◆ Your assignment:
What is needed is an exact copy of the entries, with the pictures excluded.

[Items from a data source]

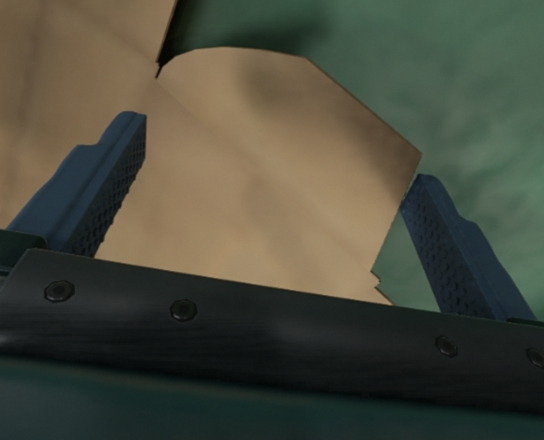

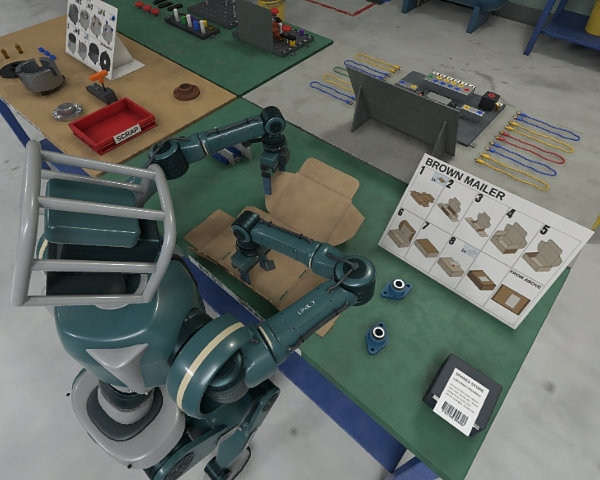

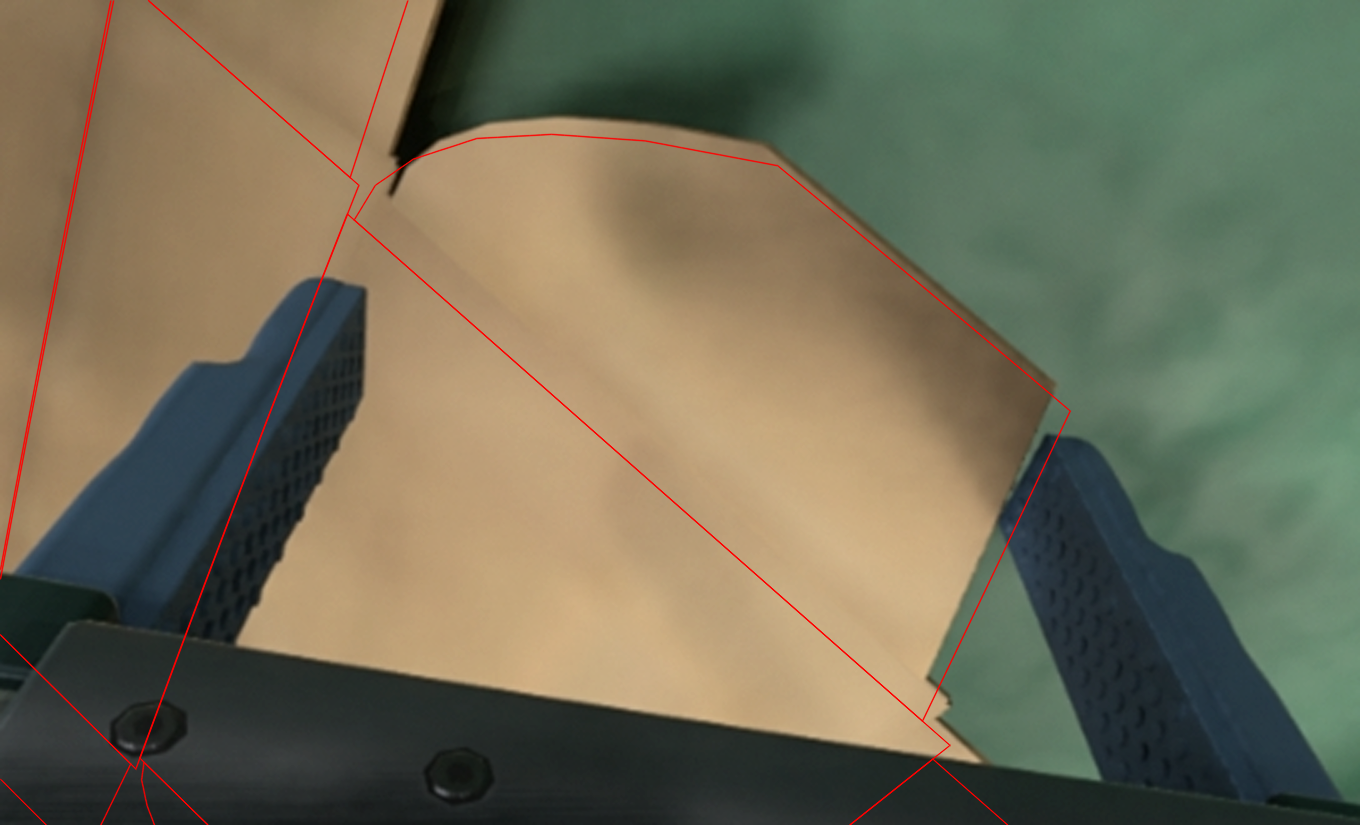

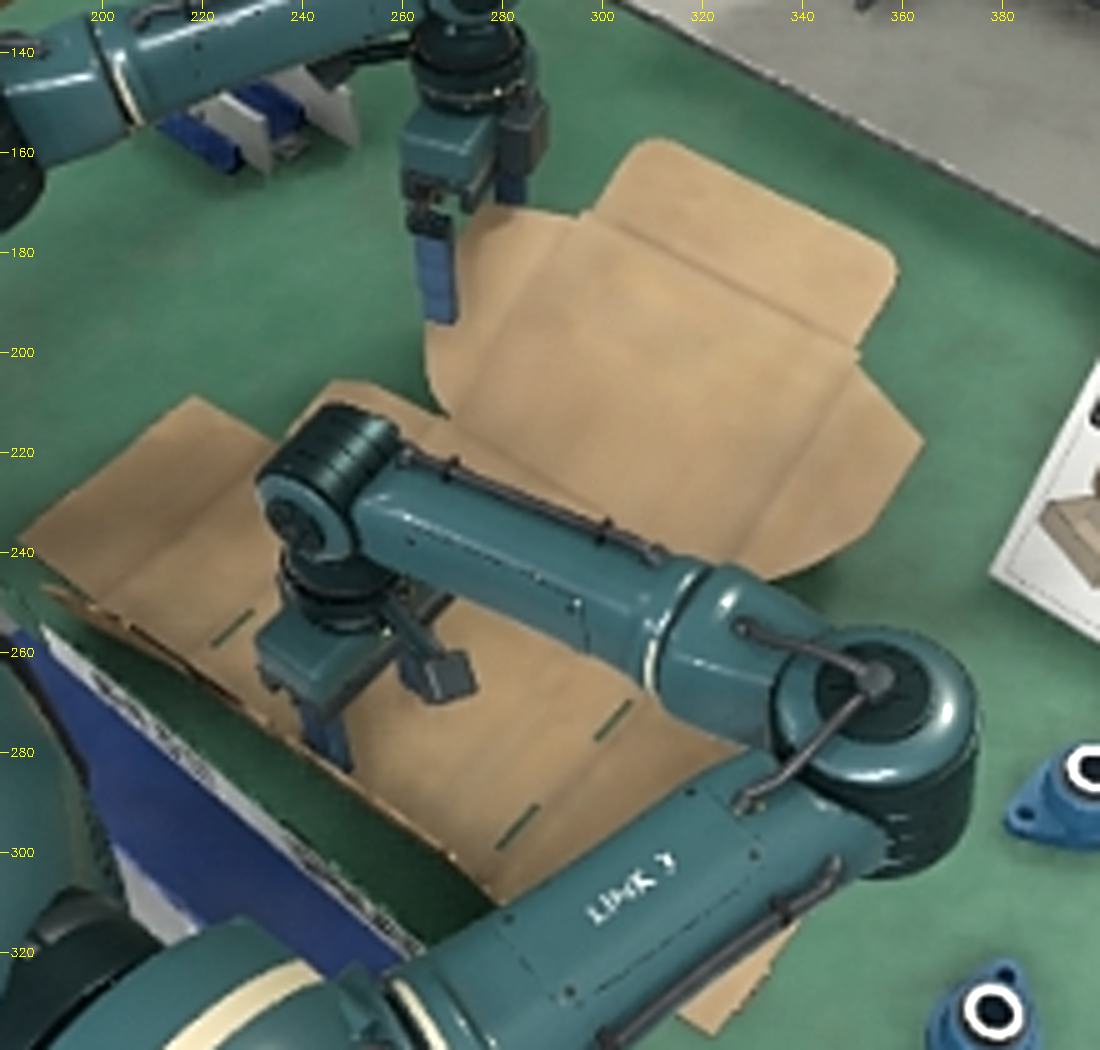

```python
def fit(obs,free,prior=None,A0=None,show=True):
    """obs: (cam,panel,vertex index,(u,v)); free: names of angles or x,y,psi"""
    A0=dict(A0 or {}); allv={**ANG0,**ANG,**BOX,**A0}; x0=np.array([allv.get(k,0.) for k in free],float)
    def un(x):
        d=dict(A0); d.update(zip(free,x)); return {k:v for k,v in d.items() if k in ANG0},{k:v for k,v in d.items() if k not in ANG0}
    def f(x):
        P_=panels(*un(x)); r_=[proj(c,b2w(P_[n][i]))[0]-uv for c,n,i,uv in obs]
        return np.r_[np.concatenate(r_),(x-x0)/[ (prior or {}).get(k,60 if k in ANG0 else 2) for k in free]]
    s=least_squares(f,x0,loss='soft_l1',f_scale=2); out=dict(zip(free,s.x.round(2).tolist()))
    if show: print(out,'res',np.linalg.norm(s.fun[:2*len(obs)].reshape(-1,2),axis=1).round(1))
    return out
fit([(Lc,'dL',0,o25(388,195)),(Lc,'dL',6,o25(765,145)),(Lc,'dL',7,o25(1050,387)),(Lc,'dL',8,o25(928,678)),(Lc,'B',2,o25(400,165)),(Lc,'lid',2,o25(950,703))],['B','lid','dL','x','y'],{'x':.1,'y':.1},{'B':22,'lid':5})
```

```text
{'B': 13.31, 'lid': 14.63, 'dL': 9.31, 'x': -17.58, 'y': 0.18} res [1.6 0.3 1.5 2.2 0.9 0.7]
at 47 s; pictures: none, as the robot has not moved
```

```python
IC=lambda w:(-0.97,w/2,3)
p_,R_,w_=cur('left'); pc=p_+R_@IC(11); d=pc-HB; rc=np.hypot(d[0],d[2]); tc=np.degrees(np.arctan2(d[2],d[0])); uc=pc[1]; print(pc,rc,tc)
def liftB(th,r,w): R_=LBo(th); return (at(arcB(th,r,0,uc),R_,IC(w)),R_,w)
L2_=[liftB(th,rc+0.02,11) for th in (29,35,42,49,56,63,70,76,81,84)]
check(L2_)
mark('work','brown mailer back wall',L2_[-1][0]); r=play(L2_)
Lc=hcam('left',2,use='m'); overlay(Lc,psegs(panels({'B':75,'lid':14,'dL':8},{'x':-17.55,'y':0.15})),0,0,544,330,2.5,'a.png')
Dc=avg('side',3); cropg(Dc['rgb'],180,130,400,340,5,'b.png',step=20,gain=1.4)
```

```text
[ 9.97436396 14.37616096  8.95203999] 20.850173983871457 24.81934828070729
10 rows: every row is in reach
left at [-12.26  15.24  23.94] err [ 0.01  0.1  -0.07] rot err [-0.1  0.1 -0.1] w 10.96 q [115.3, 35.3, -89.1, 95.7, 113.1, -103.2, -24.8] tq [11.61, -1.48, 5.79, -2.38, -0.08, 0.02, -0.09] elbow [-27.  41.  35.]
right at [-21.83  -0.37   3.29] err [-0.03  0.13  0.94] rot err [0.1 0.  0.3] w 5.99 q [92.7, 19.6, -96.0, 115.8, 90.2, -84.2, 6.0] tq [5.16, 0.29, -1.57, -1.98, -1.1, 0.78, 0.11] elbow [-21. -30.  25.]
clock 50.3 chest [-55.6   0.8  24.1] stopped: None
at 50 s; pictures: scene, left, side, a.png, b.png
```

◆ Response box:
```python
def fit(obs,free,prior=None,A0=None,show=True):
    """obs: (cam,panel,vertex index,(u,v)); free: names of angles or x,y,psi"""
    A0=dict(A0 or {}); allv={**ANG0,**ANG,**BOX,**A0}; x0=np.array([allv.get(k,0.) for k in free],float)
    def un(x):
        d=dict(A0); d.update(zip(free,x)); return {k:v for k,v in d.items() if k in ANG0},{k:v for k,v in d.items() if k not in ANG0}
    def f(x):
        P_=panels(*un(x)); r_=[proj(c,b2w(P_[n][i]))[0]-uv for c,n,i,uv in obs]
        return np.r_[np.concatenate(r_),(x-x0)/[ (prior or {}).get(k,60 if k in ANG0 else 2) for k in free]]
    s=least_squares(f,x0,loss='soft_l1',f_scale=2); out=dict(zip(free,s.x.round(2).tolist()))
    if show: print(out,'res',np.linalg.norm(s.fun[:2*len(obs)].reshape(-1,2),axis=1).round(1))
    return out
fit([(Lc,'dL',0,o25(388,195)),(Lc,'dL',6,o25(765,145)),(Lc,'dL',7,o25(1050,387)),(Lc,'dL',8,o25(928,678)),(Lc,'B',2,o25(400,165)),(Lc,'lid',2,o25(950,703))],['B','lid','dL','x','y'],{'x':.1,'y':.1},{'B':22,'lid':5})
```

```text
{'B': 13.31, 'lid': 14.63, 'dL': 9.31, 'x': -17.58, 'y': 0.18} res [1.6 0.3 1.5 2.2 0.9 0.7]
at 47 s; pictures: none, as the robot has not moved
```

```python
IC=lambda w:(-0.97,w/2,3)
p_,R_,w_=cur('left'); pc=p_+R_@IC(11); d=pc-HB; rc=np.hypot(d[0],d[2]); tc=np.degrees(np.arctan2(d[2],d[0])); uc=pc[1]; print(pc,rc,tc)
def liftB(th,r,w): R_=LBo(th); return (at(arcB(th,r,0,uc),R_,IC(w)),R_,w)
L2_=[liftB(th,rc+0.02,11) for th in (29,35,42,49,56,63,70,76,81,84)]
check(L2_)
mark('work','brown mailer back wall',L2_[-1][0]); r=play(L2_)
Lc=hcam('left',2,use='m'); overlay(Lc,psegs(panels({'B':75,'lid':14,'dL':8},{'x':-17.55,'y':0.15})),0,0,544,330,2.5,'a.png')
Dc=avg('side',3); cropg(Dc['rgb'],180,130,400,340,5,'b.png',step=20,gain=1.4)
```

```text
[ 9.97436396 14.37616096  8.95203999] 20.850173983871457 24.81934828070729
10 rows: every row is in reach
left at [-12.26  15.24  23.94] err [ 0.01  0.1  -0.07] rot err [-0.1  0.1 -0.1] w 10.96 q [115.3, 35.3, -89.1, 95.7, 113.1, -103.2, -24.8] tq [11.61, -1.48, 5.79, -2.38, -0.08, 0.02, -0.09] elbow [-27.  41.  35.]
right at [-21.83  -0.37   3.29] err [-0.03  0.13  0.94] rot err [0.1 0.  0.3] w 5.99 q [92.7, 19.6, -96.0, 115.8, 90.2, -84.2, 6.0] tq [5.16, 0.29, -1.57, -1.98, -1.1, 0.78, 0.11] elbow [-21. -30.  25.]
clock 50.3 chest [-55.6   0.8  24.1] stopped: None
at 50 s; pictures: scene, left, side, a.png, b.png
```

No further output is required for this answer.